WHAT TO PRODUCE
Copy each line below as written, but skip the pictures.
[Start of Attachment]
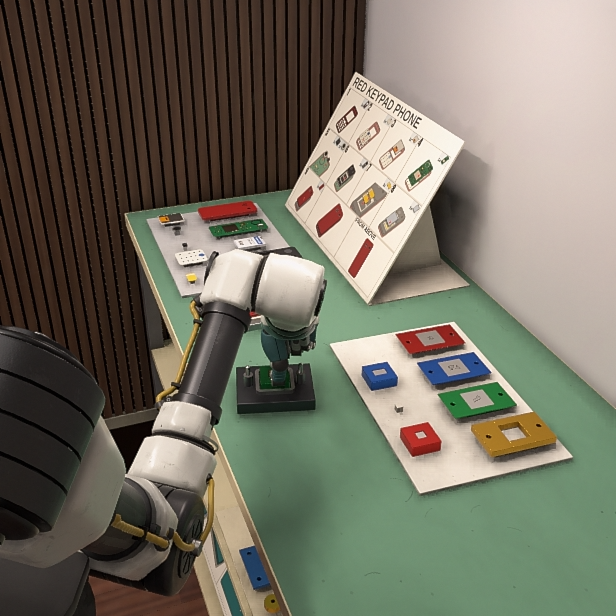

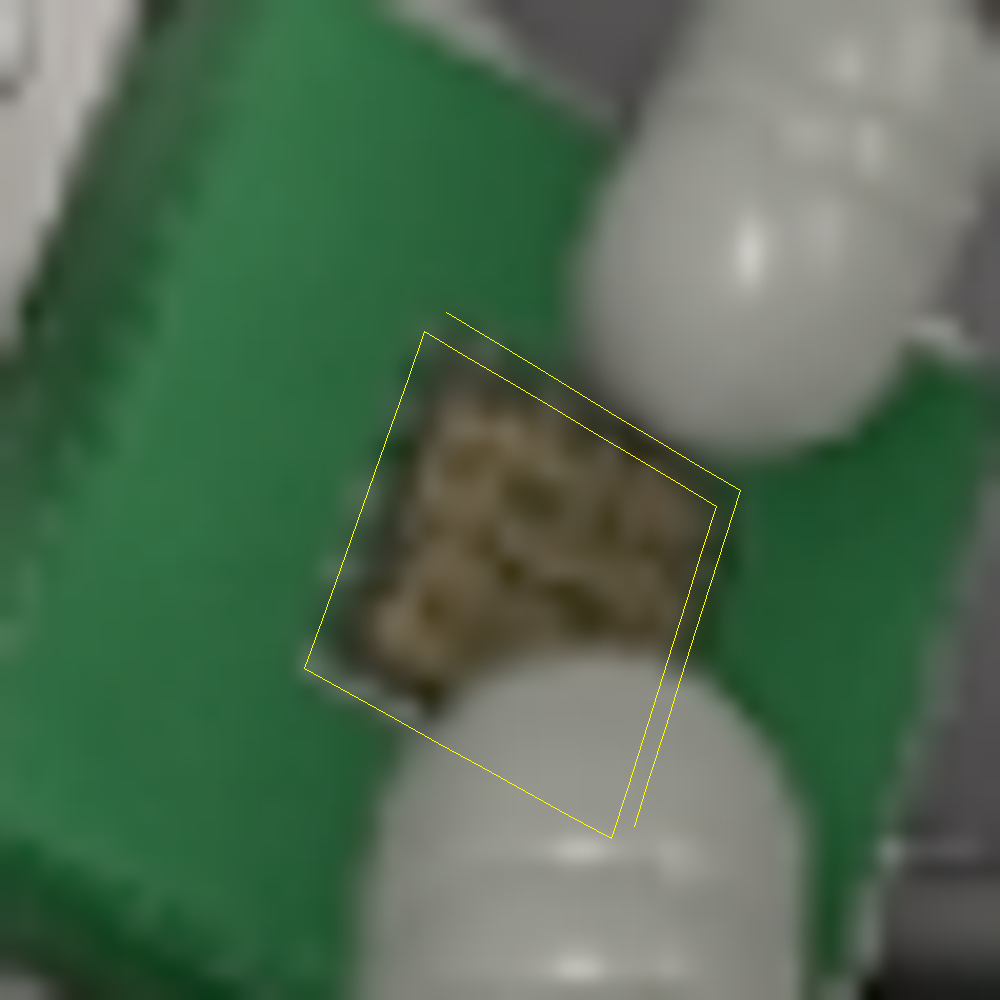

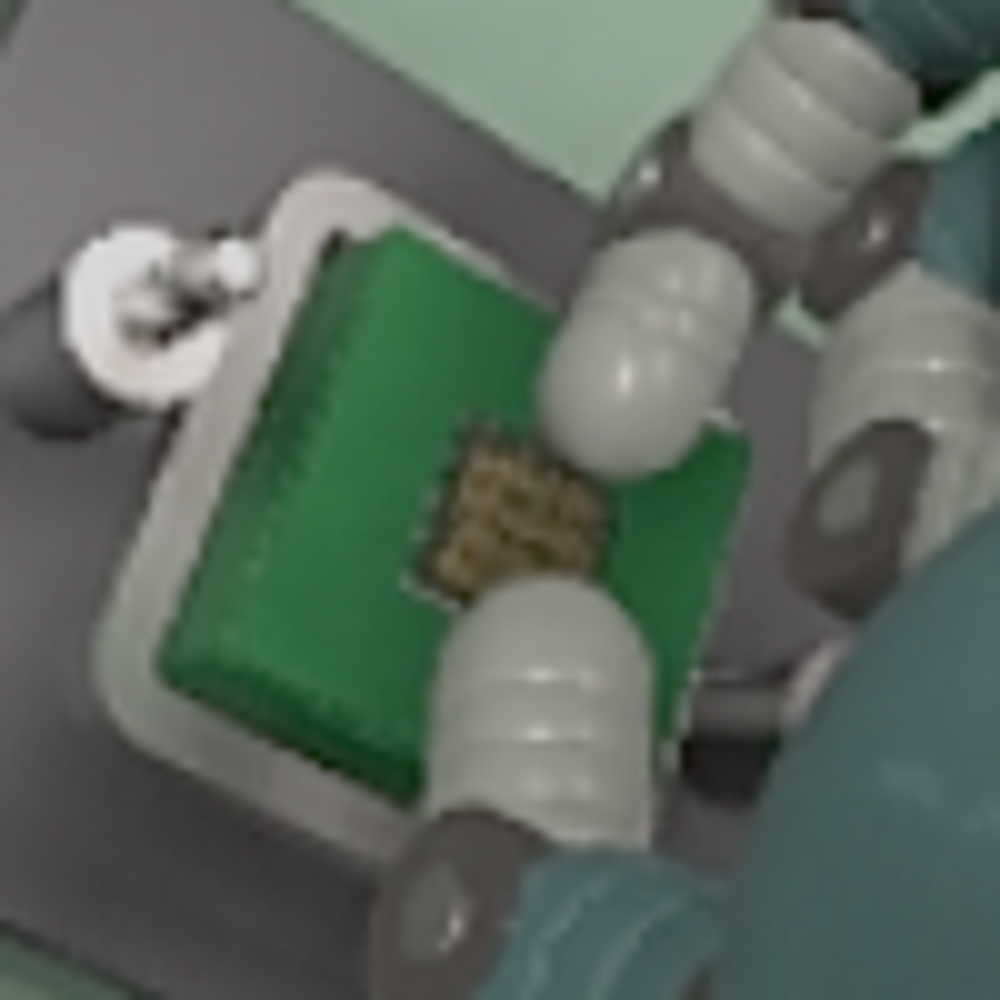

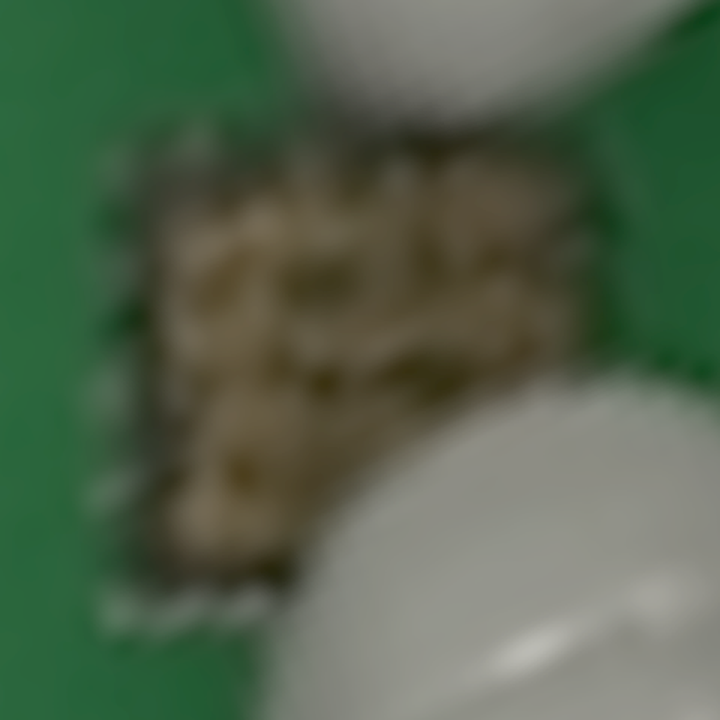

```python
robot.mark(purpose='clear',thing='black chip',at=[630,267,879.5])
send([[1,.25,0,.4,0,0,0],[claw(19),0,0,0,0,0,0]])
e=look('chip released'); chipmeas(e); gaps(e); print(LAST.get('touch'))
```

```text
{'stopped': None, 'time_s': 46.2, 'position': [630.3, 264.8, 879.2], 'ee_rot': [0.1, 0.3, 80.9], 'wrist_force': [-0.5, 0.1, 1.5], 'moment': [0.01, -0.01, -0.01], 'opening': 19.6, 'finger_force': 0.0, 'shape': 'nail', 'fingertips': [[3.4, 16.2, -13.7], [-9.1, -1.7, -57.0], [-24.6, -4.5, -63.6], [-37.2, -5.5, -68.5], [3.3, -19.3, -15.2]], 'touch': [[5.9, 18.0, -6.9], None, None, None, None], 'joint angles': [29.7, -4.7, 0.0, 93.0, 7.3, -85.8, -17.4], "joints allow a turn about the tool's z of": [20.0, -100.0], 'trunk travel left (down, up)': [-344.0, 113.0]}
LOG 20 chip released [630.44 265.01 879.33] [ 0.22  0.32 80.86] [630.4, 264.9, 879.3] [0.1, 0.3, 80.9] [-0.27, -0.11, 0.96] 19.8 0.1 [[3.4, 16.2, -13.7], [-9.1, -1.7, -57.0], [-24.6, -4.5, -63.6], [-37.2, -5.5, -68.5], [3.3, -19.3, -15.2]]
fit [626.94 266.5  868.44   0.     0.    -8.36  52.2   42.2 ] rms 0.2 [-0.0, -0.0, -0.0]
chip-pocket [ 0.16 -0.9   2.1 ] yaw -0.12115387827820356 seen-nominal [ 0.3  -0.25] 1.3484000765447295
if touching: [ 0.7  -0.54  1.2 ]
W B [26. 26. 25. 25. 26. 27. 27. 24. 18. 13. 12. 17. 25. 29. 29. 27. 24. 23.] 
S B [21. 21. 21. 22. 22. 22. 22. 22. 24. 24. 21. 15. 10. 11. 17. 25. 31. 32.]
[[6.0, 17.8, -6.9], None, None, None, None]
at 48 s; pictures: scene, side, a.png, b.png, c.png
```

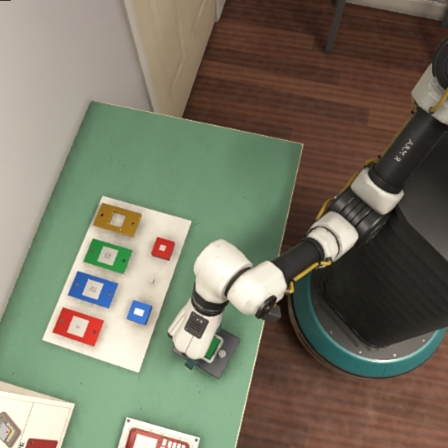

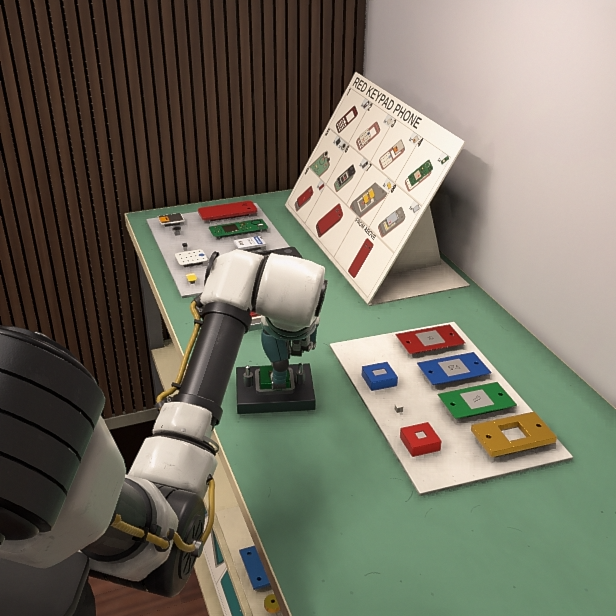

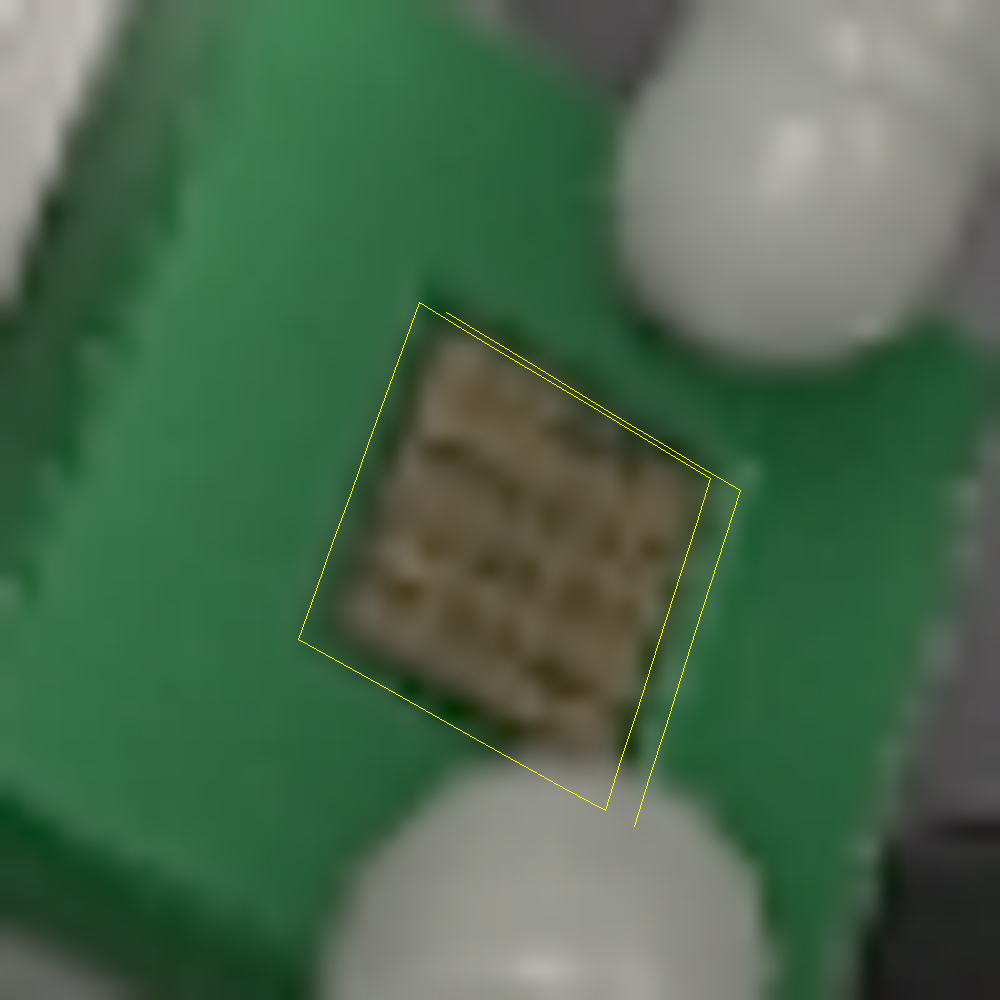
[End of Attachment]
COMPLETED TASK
```python
robot.mark(purpose='clear',thing='black chip',at=[630,267,879.5])
send([[1,.25,0,.4,0,0,0],[claw(19),0,0,0,0,0,0]])
e=look('chip released'); chipmeas(e); gaps(e); print(LAST.get('touch'))
```

```text
{'stopped': None, 'time_s': 46.2, 'position': [630.3, 264.8, 879.2], 'ee_rot': [0.1, 0.3, 80.9], 'wrist_force': [-0.5, 0.1, 1.5], 'moment': [0.01, -0.01, -0.01], 'opening': 19.6, 'finger_force': 0.0, 'shape': 'nail', 'fingertips': [[3.4, 16.2, -13.7], [-9.1, -1.7, -57.0], [-24.6, -4.5, -63.6], [-37.2, -5.5, -68.5], [3.3, -19.3, -15.2]], 'touch': [[5.9, 18.0, -6.9], None, None, None, None], 'joint angles': [29.7, -4.7, 0.0, 93.0, 7.3, -85.8, -17.4], "joints allow a turn about the tool's z of": [20.0, -100.0], 'trunk travel left (down, up)': [-344.0, 113.0]}
LOG 20 chip released [630.44 265.01 879.33] [ 0.22  0.32 80.86] [630.4, 264.9, 879.3] [0.1, 0.3, 80.9] [-0.27, -0.11, 0.96] 19.8 0.1 [[3.4, 16.2, -13.7], [-9.1, -1.7, -57.0], [-24.6, -4.5, -63.6], [-37.2, -5.5, -68.5], [3.3, -19.3, -15.2]]
fit [626.94 266.5  868.44   0.     0.    -8.36  52.2   42.2 ] rms 0.2 [-0.0, -0.0, -0.0]
chip-pocket [ 0.16 -0.9   2.1 ] yaw -0.12115387827820356 seen-nominal [ 0.3  -0.25] 1.3484000765447295
if touching: [ 0.7  -0.54  1.2 ]
W B [26. 26. 25. 25. 26. 27. 27. 24. 18. 13. 12. 17. 25. 29. 29. 27. 24. 23.] 
S B [21. 21. 21. 22. 22. 22. 22. 22. 24. 24. 21. 15. 10. 11. 17. 25. 31. 32.]
[[6.0, 17.8, -6.9], None, None, None, None]
at 48 s; pictures: scene, side, a.png, b.png, c.png
```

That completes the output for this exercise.